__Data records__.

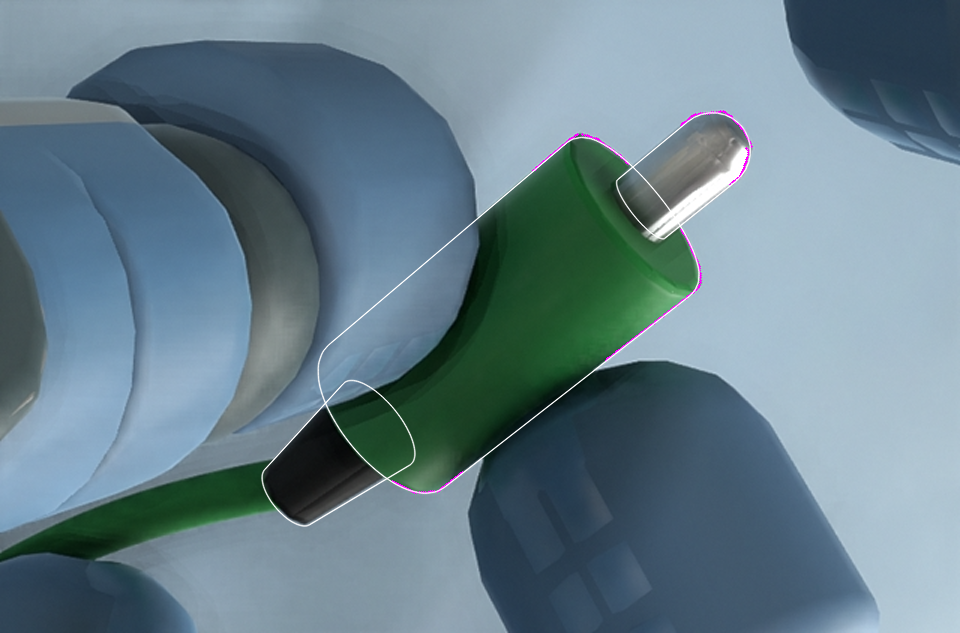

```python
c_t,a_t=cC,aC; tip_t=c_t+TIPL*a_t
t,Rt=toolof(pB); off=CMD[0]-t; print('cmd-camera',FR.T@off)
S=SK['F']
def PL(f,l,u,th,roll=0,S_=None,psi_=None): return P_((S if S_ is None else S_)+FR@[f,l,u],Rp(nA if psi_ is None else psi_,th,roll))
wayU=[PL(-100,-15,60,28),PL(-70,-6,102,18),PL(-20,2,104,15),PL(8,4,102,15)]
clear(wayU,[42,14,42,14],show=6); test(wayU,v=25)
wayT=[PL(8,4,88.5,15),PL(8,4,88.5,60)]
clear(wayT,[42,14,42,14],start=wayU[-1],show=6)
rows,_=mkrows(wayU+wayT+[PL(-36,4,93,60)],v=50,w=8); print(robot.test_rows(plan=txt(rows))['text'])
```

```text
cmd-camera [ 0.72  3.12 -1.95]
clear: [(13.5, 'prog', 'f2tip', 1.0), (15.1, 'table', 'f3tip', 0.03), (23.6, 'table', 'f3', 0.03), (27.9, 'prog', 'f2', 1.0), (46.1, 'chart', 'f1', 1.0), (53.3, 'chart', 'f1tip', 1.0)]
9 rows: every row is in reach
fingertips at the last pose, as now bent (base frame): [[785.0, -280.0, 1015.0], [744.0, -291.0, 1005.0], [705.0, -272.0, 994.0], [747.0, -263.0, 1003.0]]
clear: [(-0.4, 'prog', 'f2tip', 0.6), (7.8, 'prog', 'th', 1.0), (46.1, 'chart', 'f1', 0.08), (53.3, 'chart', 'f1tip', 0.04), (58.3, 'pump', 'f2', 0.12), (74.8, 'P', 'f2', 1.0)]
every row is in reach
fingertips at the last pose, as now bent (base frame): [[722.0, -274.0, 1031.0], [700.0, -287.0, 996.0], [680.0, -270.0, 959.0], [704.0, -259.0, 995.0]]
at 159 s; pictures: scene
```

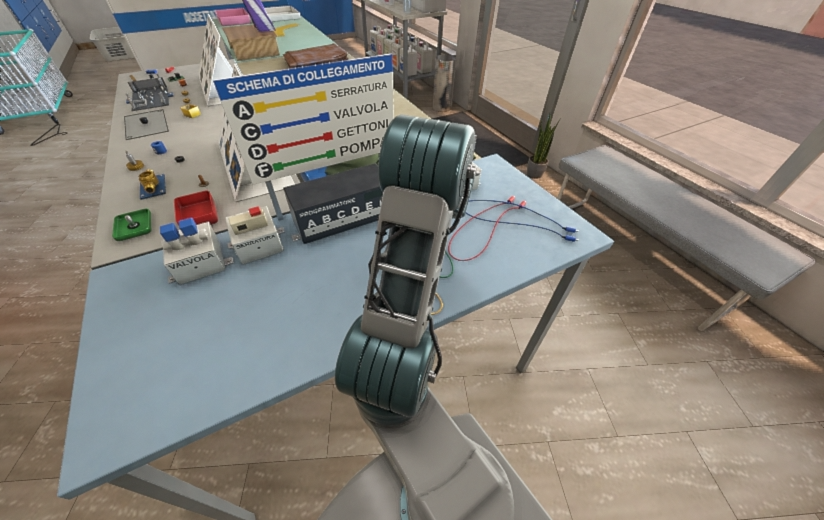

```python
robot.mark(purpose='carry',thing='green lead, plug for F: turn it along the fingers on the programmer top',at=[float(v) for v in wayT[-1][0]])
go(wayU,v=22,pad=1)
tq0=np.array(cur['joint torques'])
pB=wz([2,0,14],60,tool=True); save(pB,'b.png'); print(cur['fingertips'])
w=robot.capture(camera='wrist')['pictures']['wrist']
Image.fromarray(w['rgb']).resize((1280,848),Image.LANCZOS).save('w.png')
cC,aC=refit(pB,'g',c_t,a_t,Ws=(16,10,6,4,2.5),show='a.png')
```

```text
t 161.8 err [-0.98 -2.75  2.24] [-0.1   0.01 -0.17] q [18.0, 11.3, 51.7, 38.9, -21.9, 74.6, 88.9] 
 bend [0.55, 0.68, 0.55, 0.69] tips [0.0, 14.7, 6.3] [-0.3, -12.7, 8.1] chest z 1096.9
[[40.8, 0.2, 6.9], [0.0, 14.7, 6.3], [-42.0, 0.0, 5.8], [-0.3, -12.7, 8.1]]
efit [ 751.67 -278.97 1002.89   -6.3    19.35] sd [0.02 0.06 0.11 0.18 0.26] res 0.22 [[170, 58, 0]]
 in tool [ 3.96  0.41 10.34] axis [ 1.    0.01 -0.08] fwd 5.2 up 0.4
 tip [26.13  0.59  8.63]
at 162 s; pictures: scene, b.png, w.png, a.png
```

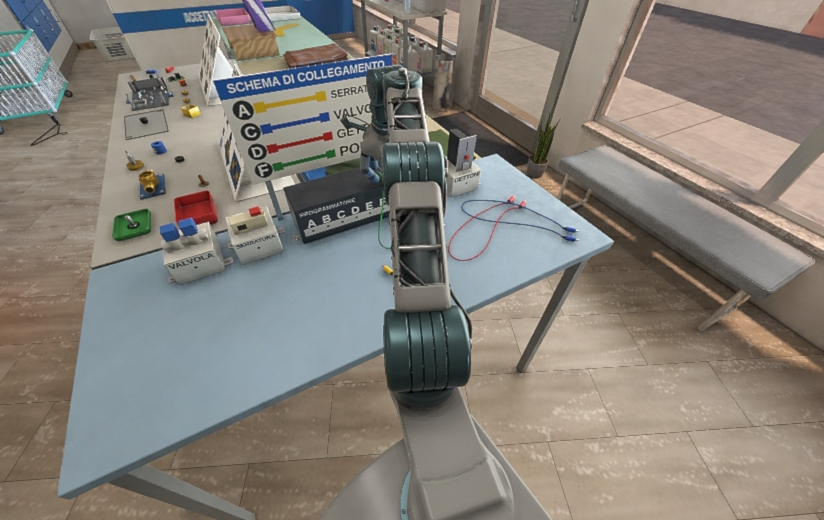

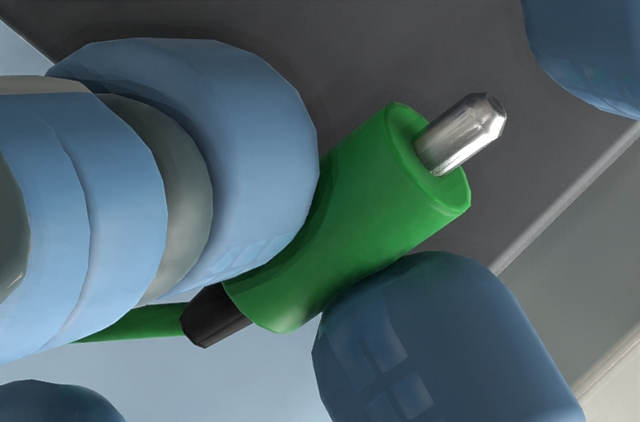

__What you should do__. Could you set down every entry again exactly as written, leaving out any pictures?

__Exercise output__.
```python
c_t,a_t=cC,aC; tip_t=c_t+TIPL*a_t
t,Rt=toolof(pB); off=CMD[0]-t; print('cmd-camera',FR.T@off)
S=SK['F']
def PL(f,l,u,th,roll=0,S_=None,psi_=None): return P_((S if S_ is None else S_)+FR@[f,l,u],Rp(nA if psi_ is None else psi_,th,roll))
wayU=[PL(-100,-15,60,28),PL(-70,-6,102,18),PL(-20,2,104,15),PL(8,4,102,15)]
clear(wayU,[42,14,42,14],show=6); test(wayU,v=25)
wayT=[PL(8,4,88.5,15),PL(8,4,88.5,60)]
clear(wayT,[42,14,42,14],start=wayU[-1],show=6)
rows,_=mkrows(wayU+wayT+[PL(-36,4,93,60)],v=50,w=8); print(robot.test_rows(plan=txt(rows))['text'])
```

```text
cmd-camera [ 0.72  3.12 -1.95]
clear: [(13.5, 'prog', 'f2tip', 1.0), (15.1, 'table', 'f3tip', 0.03), (23.6, 'table', 'f3', 0.03), (27.9, 'prog', 'f2', 1.0), (46.1, 'chart', 'f1', 1.0), (53.3, 'chart', 'f1tip', 1.0)]
9 rows: every row is in reach
fingertips at the last pose, as now bent (base frame): [[785.0, -280.0, 1015.0], [744.0, -291.0, 1005.0], [705.0, -272.0, 994.0], [747.0, -263.0, 1003.0]]
clear: [(-0.4, 'prog', 'f2tip', 0.6), (7.8, 'prog', 'th', 1.0), (46.1, 'chart', 'f1', 0.08), (53.3, 'chart', 'f1tip', 0.04), (58.3, 'pump', 'f2', 0.12), (74.8, 'P', 'f2', 1.0)]
every row is in reach
fingertips at the last pose, as now bent (base frame): [[722.0, -274.0, 1031.0], [700.0, -287.0, 996.0], [680.0, -270.0, 959.0], [704.0, -259.0, 995.0]]
at 159 s; pictures: scene
```


```python
robot.mark(purpose='carry',thing='green lead, plug for F: turn it along the fingers on the programmer top',at=[float(v) for v in wayT[-1][0]])
go(wayU,v=22,pad=1)
tq0=np.array(cur['joint torques'])
pB=wz([2,0,14],60,tool=True); save(pB,'b.png'); print(cur['fingertips'])
w=robot.capture(camera='wrist')['pictures']['wrist']
Image.fromarray(w['rgb']).resize((1280,848),Image.LANCZOS).save('w.png')
cC,aC=refit(pB,'g',c_t,a_t,Ws=(16,10,6,4,2.5),show='a.png')
```

```text
t 161.8 err [-0.98 -2.75  2.24] [-0.1   0.01 -0.17] q [18.0, 11.3, 51.7, 38.9, -21.9, 74.6, 88.9] 
 bend [0.55, 0.68, 0.55, 0.69] tips [0.0, 14.7, 6.3] [-0.3, -12.7, 8.1] chest z 1096.9
[[40.8, 0.2, 6.9], [0.0, 14.7, 6.3], [-42.0, 0.0, 5.8], [-0.3, -12.7, 8.1]]
efit [ 751.67 -278.97 1002.89   -6.3    19.35] sd [0.02 0.06 0.11 0.18 0.26] res 0.22 [[170, 58, 0]]
 in tool [ 3.96  0.41 10.34] axis [ 1.    0.01 -0.08] fwd 5.2 up 0.4
 tip [26.13  0.59  8.63]
at 162 s; pictures: scene, b.png, w.png, a.png
```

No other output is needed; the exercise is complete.